According to Governor Andrew Cuomo, who jump-started the project in 2017, the Moynihan Train Hall came in on-time and on-budget. Everyone knows there is more work to be done; the existing LIRR concourse at Penn Station is already undergoing yet another renovation (and thus feels even more oppressive than usual after walking through Moynihan), and even more ambitious projects including the long-stalled Gateway Program and the addition of more tracks south of the existing Penn Station, will be needed to address its capacity problems which the new Hall, for all its grandeur, does not solve.
But the opening of Moynihan Train Hall, today of all days, was something pretty special, both for the City of New York and for me personally. It was something I’d waited my whole adult life to see; I was nearly moved to tears when I finally saw it. But more than that, it was testament to the fact that we can still build things like this, great public spaces that are functional as well as pleasing to the eye, that preserve the past and embrace the future at the same time. The original Penn Station did that in 1910, merging the Greco-Roman grandeur of its central waiting hall with the industrial-age audacity of its train concourse; monumental beauty with ingenious functionality.

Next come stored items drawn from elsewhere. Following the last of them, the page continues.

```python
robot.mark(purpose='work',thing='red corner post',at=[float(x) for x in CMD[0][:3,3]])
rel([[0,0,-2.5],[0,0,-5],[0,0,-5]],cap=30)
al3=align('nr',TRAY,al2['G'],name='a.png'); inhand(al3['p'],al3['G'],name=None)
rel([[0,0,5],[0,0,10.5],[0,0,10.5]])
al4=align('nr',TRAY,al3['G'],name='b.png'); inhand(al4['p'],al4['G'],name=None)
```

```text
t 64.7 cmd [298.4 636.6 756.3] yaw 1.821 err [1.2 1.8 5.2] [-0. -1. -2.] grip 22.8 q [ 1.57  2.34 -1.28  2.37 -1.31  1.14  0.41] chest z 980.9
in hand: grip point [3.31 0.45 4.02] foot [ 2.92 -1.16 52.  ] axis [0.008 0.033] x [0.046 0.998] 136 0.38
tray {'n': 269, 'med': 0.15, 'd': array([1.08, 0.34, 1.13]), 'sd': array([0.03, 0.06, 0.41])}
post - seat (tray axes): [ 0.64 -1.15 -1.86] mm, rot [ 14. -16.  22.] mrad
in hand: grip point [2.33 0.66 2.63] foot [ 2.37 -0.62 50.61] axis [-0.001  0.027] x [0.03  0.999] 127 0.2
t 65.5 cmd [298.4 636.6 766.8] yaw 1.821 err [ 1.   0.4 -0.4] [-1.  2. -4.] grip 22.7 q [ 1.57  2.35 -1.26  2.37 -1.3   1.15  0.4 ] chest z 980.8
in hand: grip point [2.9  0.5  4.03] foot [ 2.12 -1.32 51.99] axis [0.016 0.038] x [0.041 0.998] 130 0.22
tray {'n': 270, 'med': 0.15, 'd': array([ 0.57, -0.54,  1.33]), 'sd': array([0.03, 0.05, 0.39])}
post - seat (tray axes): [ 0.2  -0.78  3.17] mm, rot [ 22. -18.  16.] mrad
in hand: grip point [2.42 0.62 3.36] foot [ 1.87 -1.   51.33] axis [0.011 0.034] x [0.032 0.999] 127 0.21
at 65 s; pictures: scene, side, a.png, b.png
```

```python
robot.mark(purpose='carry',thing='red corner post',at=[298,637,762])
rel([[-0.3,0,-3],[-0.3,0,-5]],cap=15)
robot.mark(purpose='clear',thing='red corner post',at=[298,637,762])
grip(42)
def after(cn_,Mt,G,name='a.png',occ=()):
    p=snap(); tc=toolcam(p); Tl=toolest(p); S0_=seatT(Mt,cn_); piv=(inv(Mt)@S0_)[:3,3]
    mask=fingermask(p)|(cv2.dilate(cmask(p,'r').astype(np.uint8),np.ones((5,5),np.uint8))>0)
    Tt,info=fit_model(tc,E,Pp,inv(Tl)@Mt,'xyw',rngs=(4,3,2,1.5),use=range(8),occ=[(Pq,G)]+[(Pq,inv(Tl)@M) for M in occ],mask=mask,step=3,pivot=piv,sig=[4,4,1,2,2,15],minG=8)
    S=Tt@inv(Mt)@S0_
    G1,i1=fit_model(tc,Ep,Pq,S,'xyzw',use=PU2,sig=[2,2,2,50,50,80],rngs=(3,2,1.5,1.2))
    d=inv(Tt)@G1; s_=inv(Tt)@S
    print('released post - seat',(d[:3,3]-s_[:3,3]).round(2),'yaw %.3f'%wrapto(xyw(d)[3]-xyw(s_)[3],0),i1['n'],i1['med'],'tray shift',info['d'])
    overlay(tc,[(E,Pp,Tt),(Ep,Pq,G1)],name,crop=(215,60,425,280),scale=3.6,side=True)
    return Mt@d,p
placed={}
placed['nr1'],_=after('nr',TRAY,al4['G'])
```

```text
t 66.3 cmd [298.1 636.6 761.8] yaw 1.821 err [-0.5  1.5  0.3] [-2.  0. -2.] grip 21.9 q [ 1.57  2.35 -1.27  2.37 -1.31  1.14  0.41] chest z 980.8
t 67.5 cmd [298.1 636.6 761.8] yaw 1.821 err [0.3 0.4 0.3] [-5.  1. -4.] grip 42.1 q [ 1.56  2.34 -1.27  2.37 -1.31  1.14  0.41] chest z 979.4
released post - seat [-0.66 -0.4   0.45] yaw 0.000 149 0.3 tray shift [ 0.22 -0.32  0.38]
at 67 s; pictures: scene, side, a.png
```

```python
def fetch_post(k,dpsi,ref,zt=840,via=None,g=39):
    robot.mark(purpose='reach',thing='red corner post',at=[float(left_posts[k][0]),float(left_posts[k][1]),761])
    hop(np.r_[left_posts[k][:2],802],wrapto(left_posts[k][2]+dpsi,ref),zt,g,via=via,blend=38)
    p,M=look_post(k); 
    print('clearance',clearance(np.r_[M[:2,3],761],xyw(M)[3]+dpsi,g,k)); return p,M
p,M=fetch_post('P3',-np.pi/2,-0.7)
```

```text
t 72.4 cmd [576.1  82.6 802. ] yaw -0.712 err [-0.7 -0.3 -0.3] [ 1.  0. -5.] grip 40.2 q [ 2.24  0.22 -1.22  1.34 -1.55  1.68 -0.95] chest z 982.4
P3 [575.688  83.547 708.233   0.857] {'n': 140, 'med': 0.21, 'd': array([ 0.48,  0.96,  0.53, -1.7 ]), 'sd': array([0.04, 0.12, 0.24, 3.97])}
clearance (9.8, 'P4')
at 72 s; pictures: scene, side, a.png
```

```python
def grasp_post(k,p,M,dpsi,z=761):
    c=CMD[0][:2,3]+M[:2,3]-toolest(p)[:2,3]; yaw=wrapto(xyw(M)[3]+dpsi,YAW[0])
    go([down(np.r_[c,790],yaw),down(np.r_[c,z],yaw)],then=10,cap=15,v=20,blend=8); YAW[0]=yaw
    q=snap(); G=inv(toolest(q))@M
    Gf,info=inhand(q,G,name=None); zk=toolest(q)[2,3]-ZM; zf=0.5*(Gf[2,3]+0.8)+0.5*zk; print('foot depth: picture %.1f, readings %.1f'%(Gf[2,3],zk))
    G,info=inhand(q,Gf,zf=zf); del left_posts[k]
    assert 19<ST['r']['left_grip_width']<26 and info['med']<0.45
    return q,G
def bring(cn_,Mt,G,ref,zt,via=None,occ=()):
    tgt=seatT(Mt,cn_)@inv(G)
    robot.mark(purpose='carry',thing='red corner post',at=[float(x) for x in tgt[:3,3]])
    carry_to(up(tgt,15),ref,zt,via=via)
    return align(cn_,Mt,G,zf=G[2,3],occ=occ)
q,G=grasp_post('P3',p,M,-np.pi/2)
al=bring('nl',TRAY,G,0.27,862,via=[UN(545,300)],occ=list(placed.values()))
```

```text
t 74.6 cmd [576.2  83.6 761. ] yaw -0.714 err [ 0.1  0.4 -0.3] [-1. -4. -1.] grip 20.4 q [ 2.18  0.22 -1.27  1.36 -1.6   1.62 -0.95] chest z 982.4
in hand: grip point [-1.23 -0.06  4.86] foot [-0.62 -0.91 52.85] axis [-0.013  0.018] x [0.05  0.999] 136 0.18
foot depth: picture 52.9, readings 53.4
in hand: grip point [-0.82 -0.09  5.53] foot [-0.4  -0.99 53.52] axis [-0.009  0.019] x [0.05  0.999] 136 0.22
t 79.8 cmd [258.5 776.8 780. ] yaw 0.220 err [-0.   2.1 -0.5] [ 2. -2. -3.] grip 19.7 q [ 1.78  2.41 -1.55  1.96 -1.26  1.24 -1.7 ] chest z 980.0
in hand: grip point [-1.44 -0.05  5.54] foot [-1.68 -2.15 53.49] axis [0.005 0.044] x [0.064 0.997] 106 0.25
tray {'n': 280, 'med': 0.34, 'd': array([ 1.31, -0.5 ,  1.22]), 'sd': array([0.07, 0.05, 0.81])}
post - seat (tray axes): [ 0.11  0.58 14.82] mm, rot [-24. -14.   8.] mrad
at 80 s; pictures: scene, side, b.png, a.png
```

I used to think it was impossible to get anything built in New York. Yet at that ceremony in 1999, Senator Moynihan predicted that “we will find -- when we complete this project -- that suddenly all will seem possible.” It took more than two decades, and he didn’t live to see it, but oh, he was so right. The Moynihan Train Hall is a huge win for New York, a real triumph — one the City desperately needed, now more than ever. Suddenly, all seems possible.